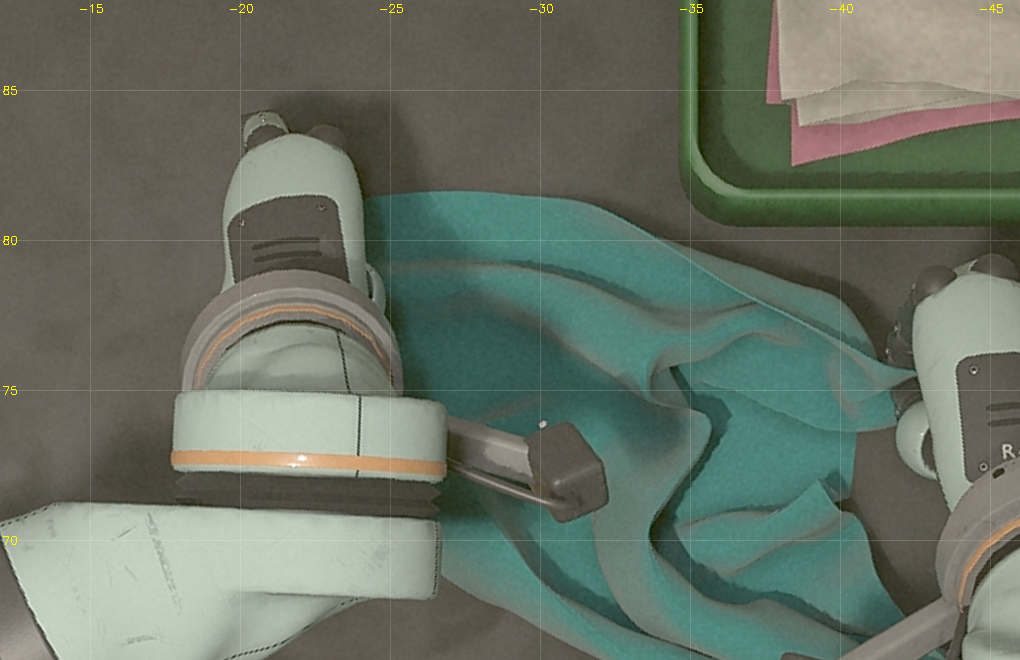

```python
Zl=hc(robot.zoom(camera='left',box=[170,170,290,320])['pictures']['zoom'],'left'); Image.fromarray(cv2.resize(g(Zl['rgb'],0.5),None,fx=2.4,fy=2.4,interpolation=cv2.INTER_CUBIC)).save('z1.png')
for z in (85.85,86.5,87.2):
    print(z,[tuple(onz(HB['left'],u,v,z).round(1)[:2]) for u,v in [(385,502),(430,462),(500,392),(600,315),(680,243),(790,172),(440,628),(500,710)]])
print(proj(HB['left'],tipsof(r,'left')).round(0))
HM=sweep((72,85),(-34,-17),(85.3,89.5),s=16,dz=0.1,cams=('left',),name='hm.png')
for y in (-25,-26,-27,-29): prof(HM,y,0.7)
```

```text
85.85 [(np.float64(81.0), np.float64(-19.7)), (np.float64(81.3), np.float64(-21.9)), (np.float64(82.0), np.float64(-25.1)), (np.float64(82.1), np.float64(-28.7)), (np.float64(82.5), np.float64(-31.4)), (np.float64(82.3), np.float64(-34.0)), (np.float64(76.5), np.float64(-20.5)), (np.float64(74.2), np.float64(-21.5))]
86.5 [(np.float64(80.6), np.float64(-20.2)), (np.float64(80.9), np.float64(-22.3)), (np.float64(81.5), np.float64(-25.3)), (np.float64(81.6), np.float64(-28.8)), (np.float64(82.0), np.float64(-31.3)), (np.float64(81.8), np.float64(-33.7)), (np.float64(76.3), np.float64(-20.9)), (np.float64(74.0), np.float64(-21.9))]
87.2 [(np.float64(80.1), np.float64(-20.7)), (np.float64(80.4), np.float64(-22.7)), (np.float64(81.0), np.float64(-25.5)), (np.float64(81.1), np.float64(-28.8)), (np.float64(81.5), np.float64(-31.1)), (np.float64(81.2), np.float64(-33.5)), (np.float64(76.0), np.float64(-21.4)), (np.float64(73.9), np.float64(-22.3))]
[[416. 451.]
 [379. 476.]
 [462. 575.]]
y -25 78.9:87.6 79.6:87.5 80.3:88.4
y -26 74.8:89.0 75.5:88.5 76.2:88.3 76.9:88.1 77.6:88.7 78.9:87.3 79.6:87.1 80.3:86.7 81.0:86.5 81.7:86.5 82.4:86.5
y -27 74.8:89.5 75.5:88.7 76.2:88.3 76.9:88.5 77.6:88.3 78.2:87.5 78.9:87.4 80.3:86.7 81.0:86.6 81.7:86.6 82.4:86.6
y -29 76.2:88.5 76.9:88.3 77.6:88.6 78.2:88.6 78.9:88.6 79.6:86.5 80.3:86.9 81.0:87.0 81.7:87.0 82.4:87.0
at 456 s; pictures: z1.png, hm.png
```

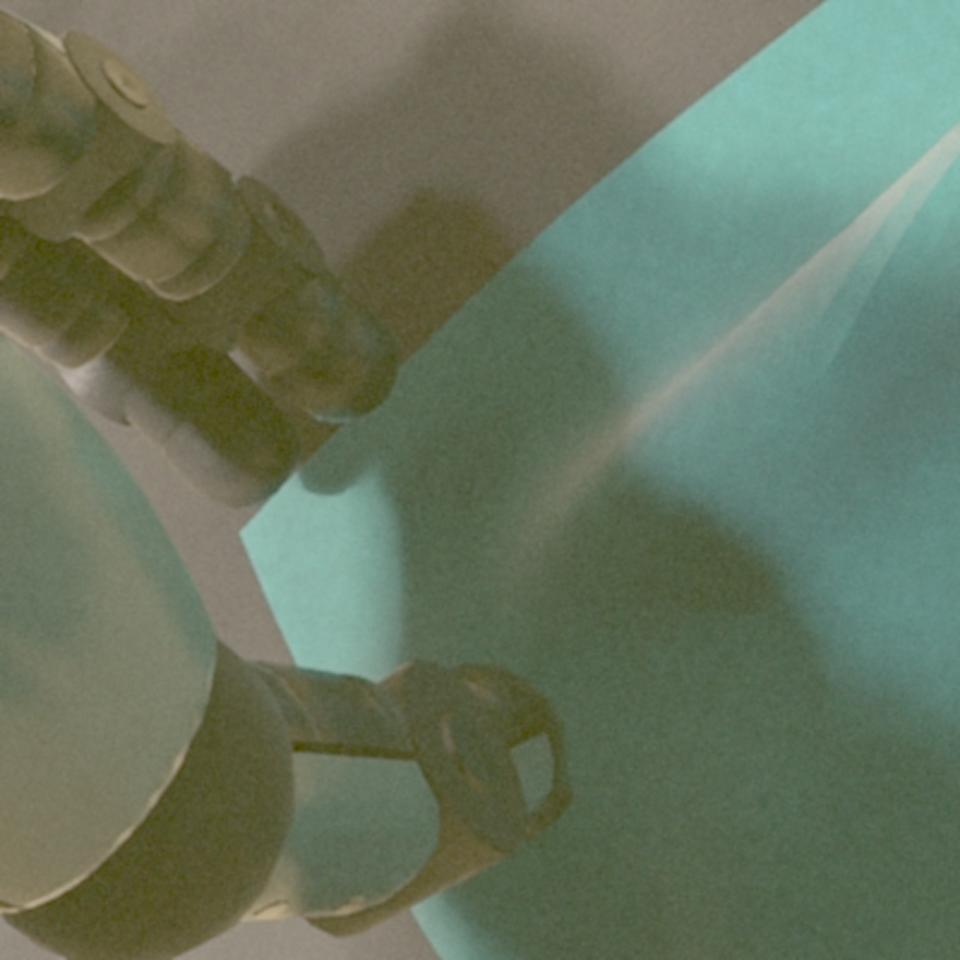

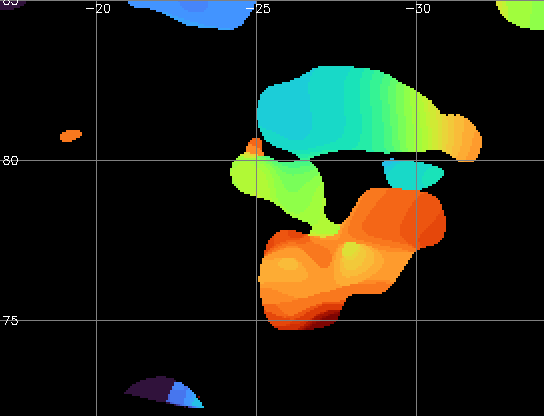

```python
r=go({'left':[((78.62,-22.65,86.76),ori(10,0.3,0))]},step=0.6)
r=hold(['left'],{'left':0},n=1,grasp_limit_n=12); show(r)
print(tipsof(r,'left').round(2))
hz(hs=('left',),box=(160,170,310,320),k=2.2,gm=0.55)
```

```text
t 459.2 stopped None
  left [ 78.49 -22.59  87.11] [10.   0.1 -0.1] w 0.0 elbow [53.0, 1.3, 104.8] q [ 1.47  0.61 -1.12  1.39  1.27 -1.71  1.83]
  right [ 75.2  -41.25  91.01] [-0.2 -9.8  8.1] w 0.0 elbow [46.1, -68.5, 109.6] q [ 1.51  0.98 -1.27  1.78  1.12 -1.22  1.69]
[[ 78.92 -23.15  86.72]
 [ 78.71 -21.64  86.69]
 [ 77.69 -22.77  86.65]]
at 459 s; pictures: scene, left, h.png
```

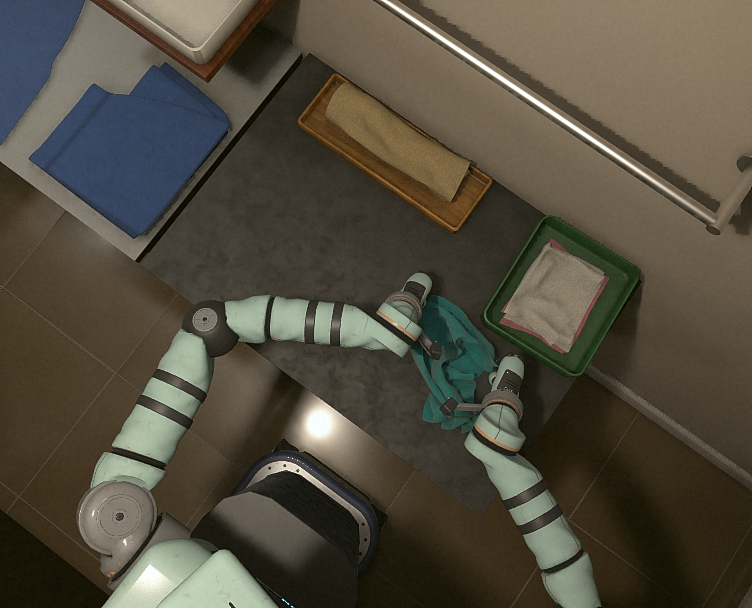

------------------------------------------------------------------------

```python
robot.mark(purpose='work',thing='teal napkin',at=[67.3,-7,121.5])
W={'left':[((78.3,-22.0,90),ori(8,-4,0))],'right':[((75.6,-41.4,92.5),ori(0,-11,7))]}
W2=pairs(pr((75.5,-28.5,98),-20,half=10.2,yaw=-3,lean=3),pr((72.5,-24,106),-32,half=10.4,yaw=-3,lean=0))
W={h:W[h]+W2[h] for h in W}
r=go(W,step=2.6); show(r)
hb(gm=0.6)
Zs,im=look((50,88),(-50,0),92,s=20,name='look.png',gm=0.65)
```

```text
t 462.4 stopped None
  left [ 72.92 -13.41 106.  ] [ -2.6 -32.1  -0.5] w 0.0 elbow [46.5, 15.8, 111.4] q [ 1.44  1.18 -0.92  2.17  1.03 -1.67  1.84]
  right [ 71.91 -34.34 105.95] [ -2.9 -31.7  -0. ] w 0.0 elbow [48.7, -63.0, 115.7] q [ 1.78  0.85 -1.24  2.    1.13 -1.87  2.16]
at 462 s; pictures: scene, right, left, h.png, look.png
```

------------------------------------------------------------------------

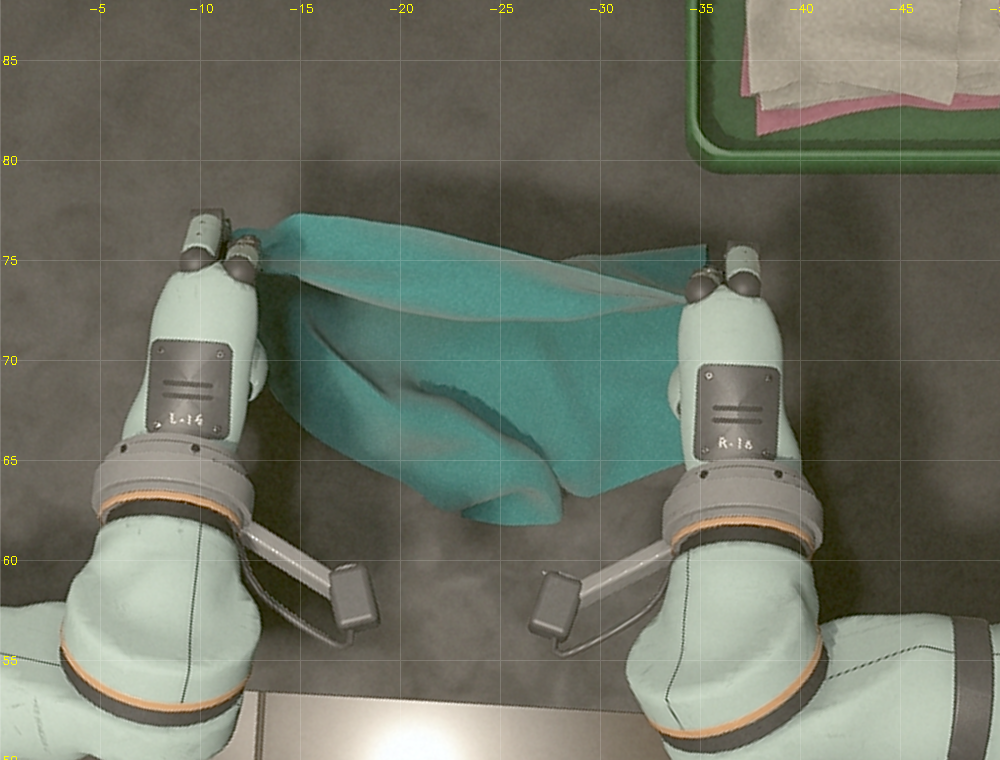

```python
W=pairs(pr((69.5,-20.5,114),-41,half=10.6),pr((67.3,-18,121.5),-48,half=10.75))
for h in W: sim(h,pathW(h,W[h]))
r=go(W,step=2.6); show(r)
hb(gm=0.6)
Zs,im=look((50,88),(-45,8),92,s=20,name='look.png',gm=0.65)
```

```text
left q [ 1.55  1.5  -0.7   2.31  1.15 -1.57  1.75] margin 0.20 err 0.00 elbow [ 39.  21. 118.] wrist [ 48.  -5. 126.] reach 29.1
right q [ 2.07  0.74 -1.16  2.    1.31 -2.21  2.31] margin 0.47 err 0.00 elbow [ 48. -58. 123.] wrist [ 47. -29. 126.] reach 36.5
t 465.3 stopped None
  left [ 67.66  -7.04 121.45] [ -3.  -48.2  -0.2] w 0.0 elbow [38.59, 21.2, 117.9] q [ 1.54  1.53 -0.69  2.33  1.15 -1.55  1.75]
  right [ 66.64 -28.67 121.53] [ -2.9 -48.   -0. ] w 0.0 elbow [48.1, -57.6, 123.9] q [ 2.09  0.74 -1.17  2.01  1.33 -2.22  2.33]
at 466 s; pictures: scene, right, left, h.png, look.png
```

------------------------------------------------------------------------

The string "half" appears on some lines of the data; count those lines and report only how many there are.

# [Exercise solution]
2